HPV infections drive increases in head and neck cancer
Human papillomavirus (HPV) is changing the face of head and neck cancer.
Once caused primarily by heavy tobacco or alcohol use, the majority of new head and neck cancers in the United Stated result from infection with HPV, a common sexually transmitted disease known for causing cervical cancer in women. As a result, head and neck cancer is increasingly being found in younger patients—especially men. And rates of diagnosis are on the rise.
“HPV might be driving dramatic changes in the incidence rates of head and neck cancer in the US population over a very short period of time,” said Maura Gillison, a medical oncologist at the Ohio State University Comprehensive Cancer Center, speaking at CASW’s New Horizons in Science briefing during the ScienceWriters2014 conference in Columbus, Ohio, on Oct. 19. “It’s a really remarkable and radical change.”
Head and neck cancer: a changed picture
Gillison has been studying the connection between oral HPV infections and head and neck cancers since doctors first observed an increase in the incidence of this disease in the 1990s.
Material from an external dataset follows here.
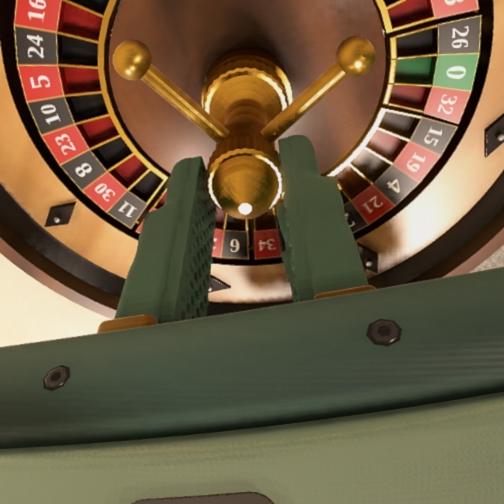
By testing tumor tissue from three population-based cancer registries in the United States, she and her colleagues found that the number of HPV-positive cases of head and neck cancer increased from 16 percent in the late 1980s to 72 percent by the early 2000s.
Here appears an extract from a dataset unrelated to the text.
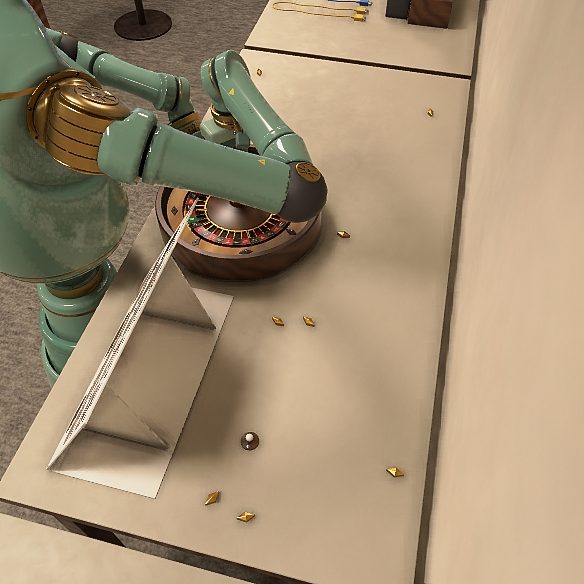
“The cancer that we were diagnosing and treating in the mid-1980s was a very different cancer… than the cancer we were seeing today,” Gillison told the science writers.
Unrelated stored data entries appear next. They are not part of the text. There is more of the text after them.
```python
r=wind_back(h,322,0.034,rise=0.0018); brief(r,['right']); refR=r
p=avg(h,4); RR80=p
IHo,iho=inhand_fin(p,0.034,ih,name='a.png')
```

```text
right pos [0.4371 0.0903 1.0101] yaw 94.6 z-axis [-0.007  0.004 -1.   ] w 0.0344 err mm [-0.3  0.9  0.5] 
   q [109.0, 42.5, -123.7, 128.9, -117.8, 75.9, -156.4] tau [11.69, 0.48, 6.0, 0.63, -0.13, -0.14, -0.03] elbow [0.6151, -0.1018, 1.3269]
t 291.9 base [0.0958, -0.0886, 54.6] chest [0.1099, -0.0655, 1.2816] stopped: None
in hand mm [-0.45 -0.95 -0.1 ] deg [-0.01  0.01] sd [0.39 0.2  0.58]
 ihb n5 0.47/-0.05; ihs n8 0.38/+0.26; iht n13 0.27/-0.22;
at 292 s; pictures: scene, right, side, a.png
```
For example, HPV-positive cancers arise in the back of the throat and the tonsils, rather than in the mouth; they occur in younger individuals and are three times more prevalent in men then in women. The primary risk factors have also shifted, from tobacco and alcohol use to sexual behavior.
And the number of cases in men is rising so quickly that “by about sometime between now and 2020, there will be more men diagnosed with HPV positive cancer than women,” said Gillison.
Why are so many men affected?
According to Gillison, most sexually active people—both men and women—contract HPV at some point in their lives. Why, she wondered, are the rates of HPV-positive head and neck cancer increasing, and why are they higher in men?
To answer these questions, Gillison examined the prevalence of oral HPV infection within the United States as part of the National Health and Nutrition Examination Survey.
She found that around seven percent of the population had an oral HPV infection, and men were three to five times more likely to have one than women. The key difference was in the relationship between the number of sexual partners and oral HPV infection. In men, the prevalence of oral HPV increases with each additional sexual partner until it reaches a plateau at 30 partners. In women, this plateau arrives more quickly, after only three sexual partners. Gillison attributes the overall rise in HPV-related cancers to the sexual revolution, which made it socially acceptable for people to have more partners.
“Women got more partners, but after three they were protected,” said Gillison. “Men continued to be at risk.” This disparity likely arises because women are able to build up immunity to HPV, she said, while men are not.
Gillison said that understanding how HPV has changed head and neck cancer could also inform our approach to other types of cancer, such as the relation between hepatitis B and liver cancer. “There might be similar underlying shifts in other cancers that we just can’t appreciate, and it could have a profound impact on how we diagnose and treat cancers,” she said.